Before the Court is the Motion for Summary Judgment (Doc. 14) by Defendant Georgia Power Company ("Georgia Power"). For the reasons stated below, the motion is granted.
I. Summary Judgment Standard
Summary judgment is appropriate when "the pleadings, the discovery and disclosure materials on file, and any affidavits show there is no genuine issue as to any material fact and...the moving party is entitled to a judgment as a matter of law." Fed.R.Civ.P. 56(c); see Celotex Corp. v. Catrett, 477 U.S. 317, 322, 106 S.Ct. 2548, 91 L.Ed.2d 265 (1986). A genuine issue of material fact arises only when "the evidence is such that a reasonable jury could return a verdict for the nonmoving party." Anderson v. Liberty Lobby, Inc., 477 U.S. 242, 248, 106 S.Ct. 2505, 91 L.Ed.2d 202 (1986). When considering a motion for summary judgment, the court must evaluate all of the evidence, together with any logical inferences, in the light most favorable to the nonmoving party. Id. at 254-55. The court may not, however, make credibility determinations or weigh the evidence. Id. at 255; see also Reeves v. Sanderson Plumbing Prods., Inc., 530 U.S. 133, 150, 120 S.Ct. 2097, 147 L.Ed.2d 105 (2000).

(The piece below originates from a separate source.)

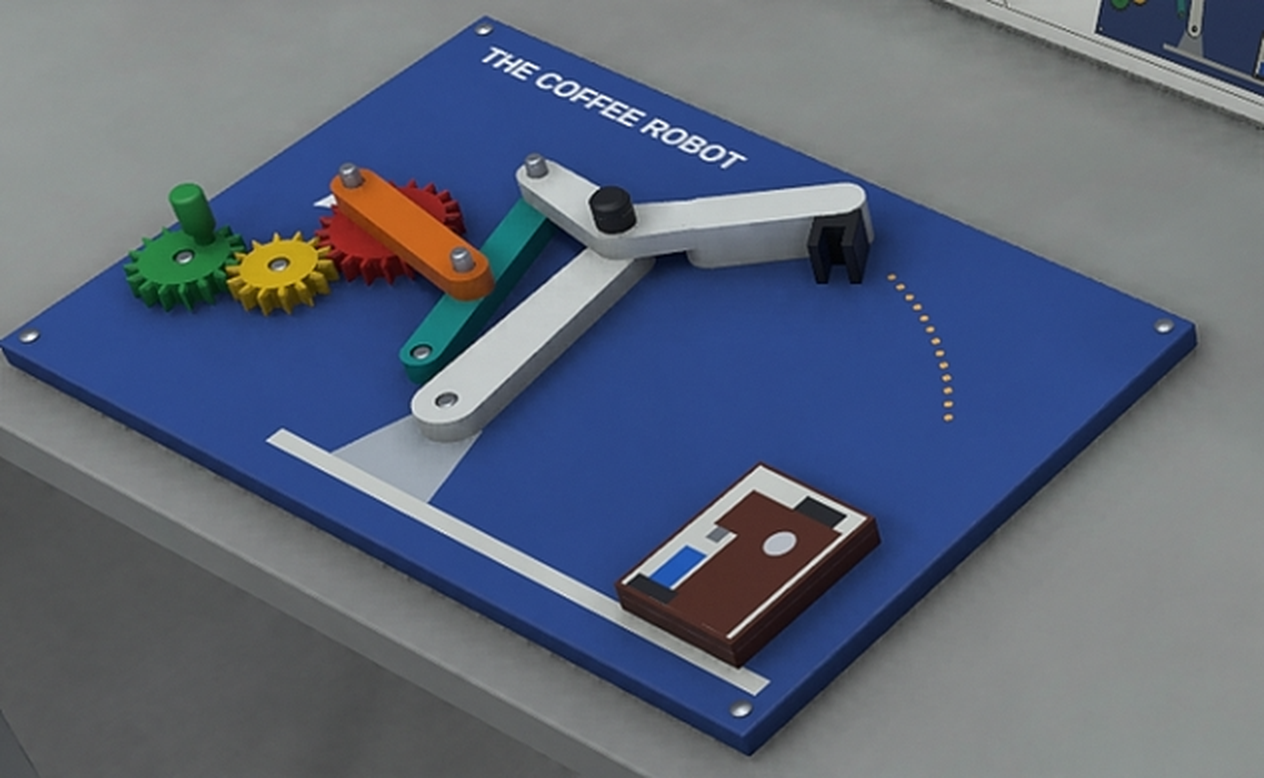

The party seeking summary judgment "always bears the initial responsibility of informing the district court of the basis for its motion, and identifying those portions of the pleadings, depositions, answers to interrogatories, and admissions on file, together with the affidavits, if any, which it believes demonstrate the absence of a genuine issue of a material fact." Celotex, 477 U.S. at 323 (internal quotation omitted). If the movant meets this burden, the burden shifts to the party opposing summary judgment to go beyond the pleadings and present specific evidence showing that there is a genuine issue of material fact, or that the movant is not entitled to judgment as a matter of law. Id. at 324-26. This evidence must consist of more than conclusory allegations. See Avirgan v. Hull, 932 F.2d 1572, 1577 (11th Cir. 1991). In sum, summary judgment must be entered "against a party who fails to make a showing sufficient to establish the existence of an element essential to that party's case, and on which that party will bear the burden of proof at trial." Celotex, 477 U.S. at 322.
II. Factual Summary
This case arises from the termination of Plaintiff Tarsha Donaldson ("Plaintiff") as a Georgia Power employee in late June 2012. On June 23, 2008, Richard McDonell ("McDonell") hired Plaintiff to work for Georgia Power as a building and ground attendant in Valdosta, Georgia. An African-American female, Plaintiff was Georgia Power's only building and ground attendant in Valdosta. Among other things, her job duties included delivering mail to all of Georgia Power's buildings in Valdosta, inspecting the first aid kits and fire extinguishers for all of the buildings on a monthly basis, cleaning the Georgia Power facility located at 200 Miller Street, and performing other tasks specially set by management. McDonell was Plaintiff's supervisor during the entire time she worked at Georgia Power. (Georgia Power's Statement of Undisputed Material Facts ("Georgia Power's SMF"), Doc. 14-2, ¶¶1-3; Plaintiff's Statement of Disputed Material Facts ("Plaintiff's SMF), Doc. 21, ¶44).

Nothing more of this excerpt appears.